Elles risquent de modifier leurs destinations car leur recherche de « bonnes affaires » associée à une prise de conscience de l’environnement va les entraîner vers moins de bord de mer, plus de campagne et de montagne, et moins de destinations lointaines par avion.
On note chez elles une demande accrue de terroir, d’authenticité, de nature, de convivialité, tant au niveau de l’hébergement que de la restauration.
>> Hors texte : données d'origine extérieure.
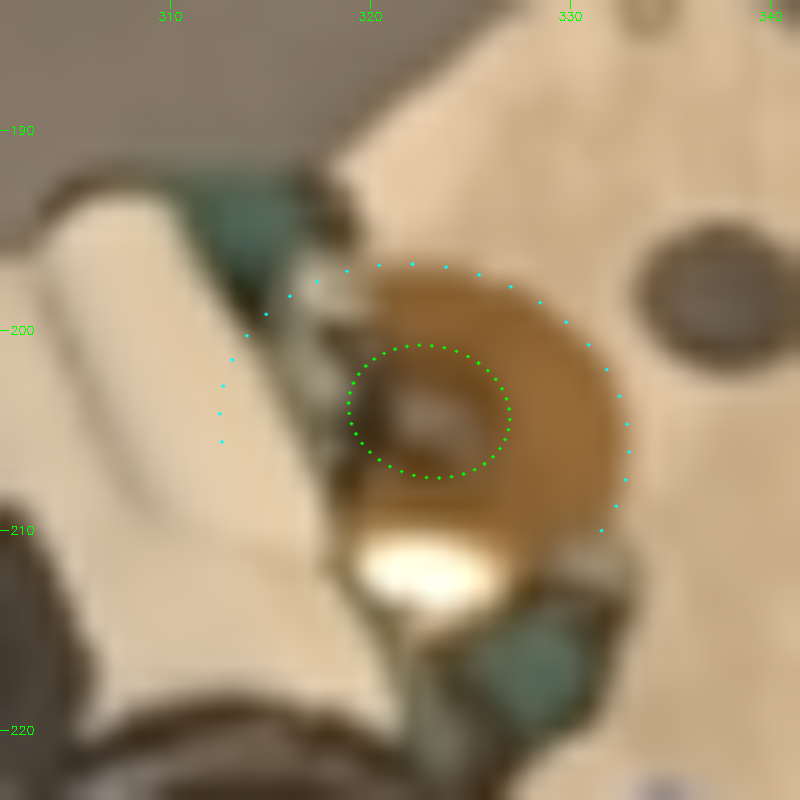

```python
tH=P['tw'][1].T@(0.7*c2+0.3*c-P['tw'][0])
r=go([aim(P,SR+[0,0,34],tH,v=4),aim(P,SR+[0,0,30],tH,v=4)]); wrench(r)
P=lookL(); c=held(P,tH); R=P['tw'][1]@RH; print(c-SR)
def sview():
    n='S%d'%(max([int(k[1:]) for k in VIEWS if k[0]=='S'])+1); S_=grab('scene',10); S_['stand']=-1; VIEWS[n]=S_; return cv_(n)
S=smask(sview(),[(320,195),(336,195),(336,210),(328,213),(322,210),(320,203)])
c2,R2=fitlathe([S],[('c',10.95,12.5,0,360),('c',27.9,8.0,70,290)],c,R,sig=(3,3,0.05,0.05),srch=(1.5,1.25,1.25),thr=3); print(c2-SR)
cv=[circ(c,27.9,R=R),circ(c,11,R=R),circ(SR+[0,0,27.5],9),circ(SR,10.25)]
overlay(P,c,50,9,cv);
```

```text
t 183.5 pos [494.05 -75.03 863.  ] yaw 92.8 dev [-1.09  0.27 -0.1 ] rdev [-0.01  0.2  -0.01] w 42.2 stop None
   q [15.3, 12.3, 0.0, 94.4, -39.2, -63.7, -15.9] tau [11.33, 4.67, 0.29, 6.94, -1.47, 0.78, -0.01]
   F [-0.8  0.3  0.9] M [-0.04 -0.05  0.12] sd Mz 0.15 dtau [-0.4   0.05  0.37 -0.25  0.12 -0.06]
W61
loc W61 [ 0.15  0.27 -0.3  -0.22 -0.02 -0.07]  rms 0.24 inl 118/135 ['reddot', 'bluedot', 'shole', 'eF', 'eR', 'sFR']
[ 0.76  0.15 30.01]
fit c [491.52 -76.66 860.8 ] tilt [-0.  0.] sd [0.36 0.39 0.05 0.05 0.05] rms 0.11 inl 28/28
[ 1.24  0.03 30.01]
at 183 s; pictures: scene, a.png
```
N’oublions pas les seniors actifs. Ils aiment voyager, découvrir d’autres cultures, mais leur pouvoir d’achat est également touché. Ils se tournent à nouveau vers nos provinces et sont désireux d’aller dans des hôtels où l’on se sent comme chez soi et des restaurants où l’on propose une cuisine de qualité.
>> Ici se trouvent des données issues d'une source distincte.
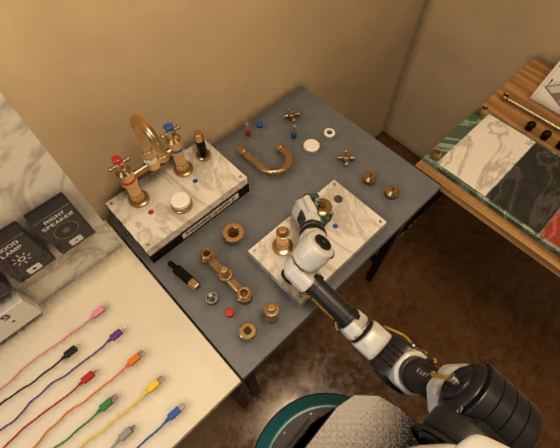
Il s’agit là de bonnes nouvelles pour l’hôtellerie-restauration française, à condition de ne pas décevoir les attentes de cette clientèle.
Ces attentes trouvent leur pleine satisfaction au travers d’établissements dans lesquels on est accueilli par les patrons, des maisons « à taille humaine » où l’on se sent plus comme chez des amis que dans un hôtel ou un restaurant, où l’on vous sert une nourriture de qualité qui respecte les saisons.
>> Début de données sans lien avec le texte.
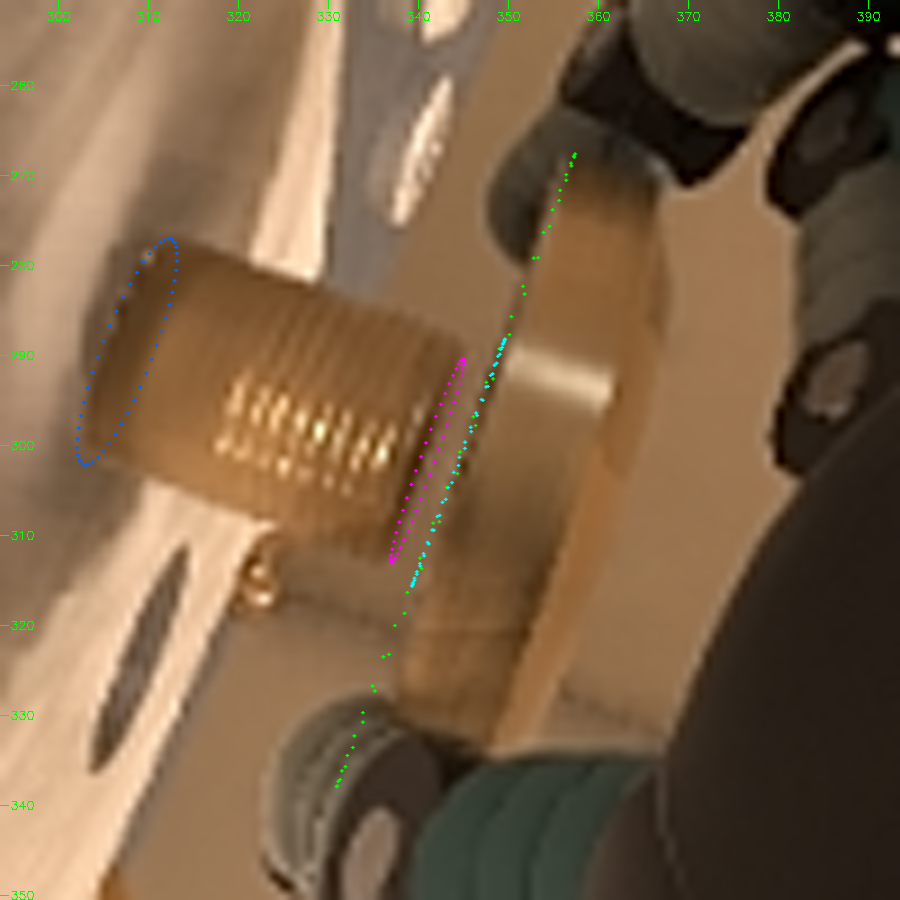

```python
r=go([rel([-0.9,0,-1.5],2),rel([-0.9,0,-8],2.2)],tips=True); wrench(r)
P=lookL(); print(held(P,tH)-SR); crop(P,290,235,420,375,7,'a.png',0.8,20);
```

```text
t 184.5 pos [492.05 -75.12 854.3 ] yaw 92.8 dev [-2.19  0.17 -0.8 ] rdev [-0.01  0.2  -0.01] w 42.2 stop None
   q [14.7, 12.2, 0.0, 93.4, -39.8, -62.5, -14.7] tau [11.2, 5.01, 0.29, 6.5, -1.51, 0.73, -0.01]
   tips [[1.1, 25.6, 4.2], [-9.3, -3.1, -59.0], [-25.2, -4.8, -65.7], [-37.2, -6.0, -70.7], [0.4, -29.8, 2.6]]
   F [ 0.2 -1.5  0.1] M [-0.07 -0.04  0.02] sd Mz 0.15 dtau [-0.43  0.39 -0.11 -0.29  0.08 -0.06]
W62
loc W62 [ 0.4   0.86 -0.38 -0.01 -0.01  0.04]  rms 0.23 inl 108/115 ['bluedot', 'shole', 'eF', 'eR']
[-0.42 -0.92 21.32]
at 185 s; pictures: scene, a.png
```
On se rend donc compte que finalement, la conjoncture actuelle n’est pas aussi défavorable qu’on pourrait le craindre pour les établissements qui ont su préserver ces dimensions de simplicité, d’accueil, de terroir, tellement importantes dans la morosité ambiante.
Mais attention, si les français ont tendance à rester dans leur pays, cela est également vrai pour les étrangers habitués de la France, et qui représentaient une clientèle importante : Américains du Nord touché par le taux de change, Européens connaissant les mêmes difficultés que nous.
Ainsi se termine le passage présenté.